L’économie mondialisée n’est plus d’actualité, aujourd’hui, émerge une économie de bloc : bloc démocratique ou non démocratique, bloc occidental ou bloc asiatique, etc. Aussi, lorsqu’une entreprise est interpelée sur les réseaux sociaux pour prendre une posture politique, elle subit des pressions contradictoires selon la ligne politique des pays dans lesquels elle est implantée. Elle est sommé de prendre parti. Et rappelons que ne rien dire est une prise de position, que le silence est un message.
Ces sujets sont de véritables problématiques pour les directions de la communication. Il serait nécessaire de les mettre plus régulièrement à l’ordre du jour des Comex. Quelles valeurs défendons-nous ? Et que sommes-nous prêts à faire ou ne pas faire pour défendre ces valeurs ? Vaste question !

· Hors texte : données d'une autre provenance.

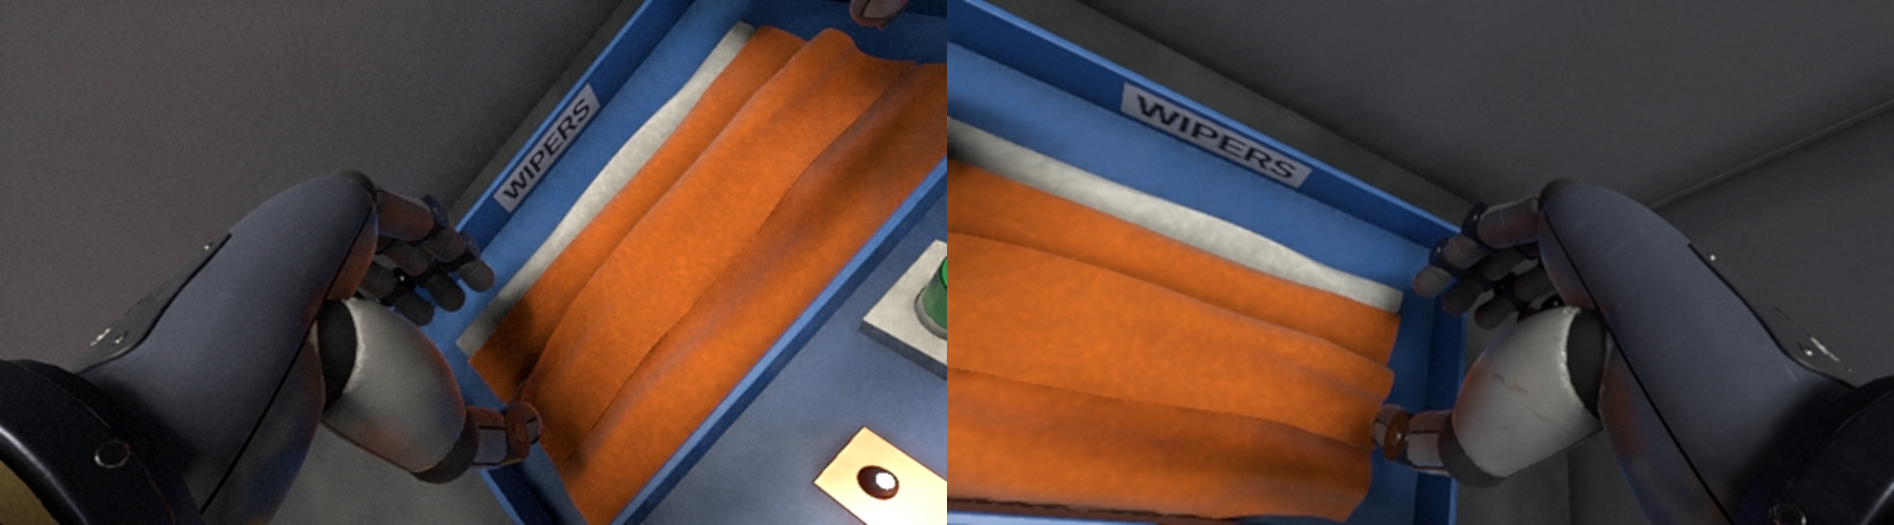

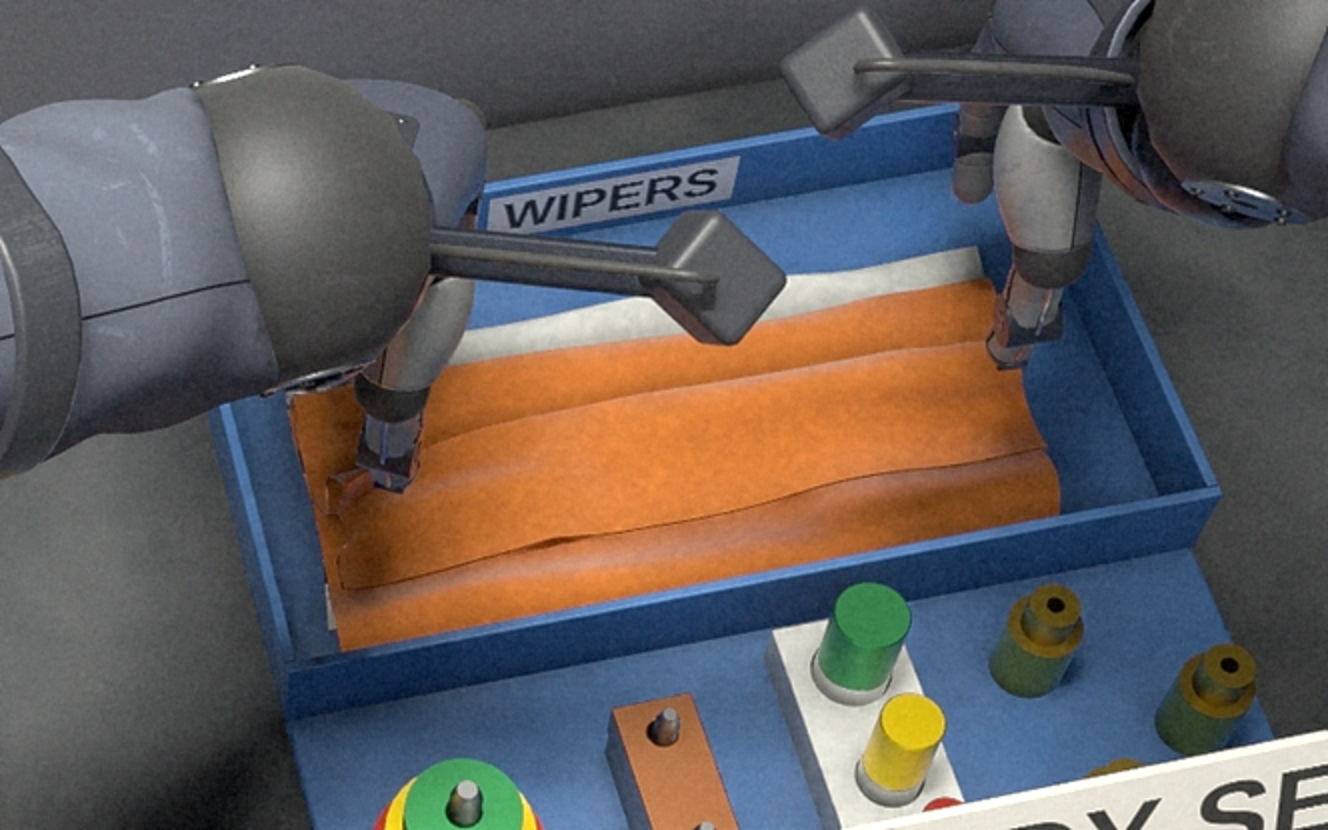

Ne rien dire est une prise de position, le silence est un message.
Pour finir, acceptez-vous de nous livrer un conseil en communication ?
La communication est un secteur dans lequel il faut voir loin. Ne surréagissez pas à l’actualité quotidienne, ne sucombez pas à l’immédiateté. Mieux vaut se concentrer sur ce qui est important que sur ce qui est urgent. Alors, fixez-vous des objectifs clairs et regardez loin.
3 choses à savoir sur Christophe
Ses sources d’inspiration au quotidien ? Christophe est guidé par ses valeurs, il veut faire des choses auxquelles il croit. C’est pour lui une vraie source de satisfaction de pouvoir aligner ses valeurs personnelles à celles de son entreprise.
Son média préféré ? La machine à café. Sa dernière lecture inspirante ? « La guerre de l’information », de l’historien David Colon, un livre à la fois intéressant, documenté et inquiétant.
Sa publicité préférée ? Le gorille Cadbury, qui joue à la batterie un solo de Phil Collins. Il n’en faut pas plus pour l’émouvoir.
Ses passions et engagements ? Christophe est féru de plongée sous-marine, notamment avec les requins. Il l’affirme : « les requins sont bien plus inoffensifs sous l’eau que sur l’eau » ! Côté engagement, justement, il a effectué des missions scientifiques auprès des requins en Polynésie.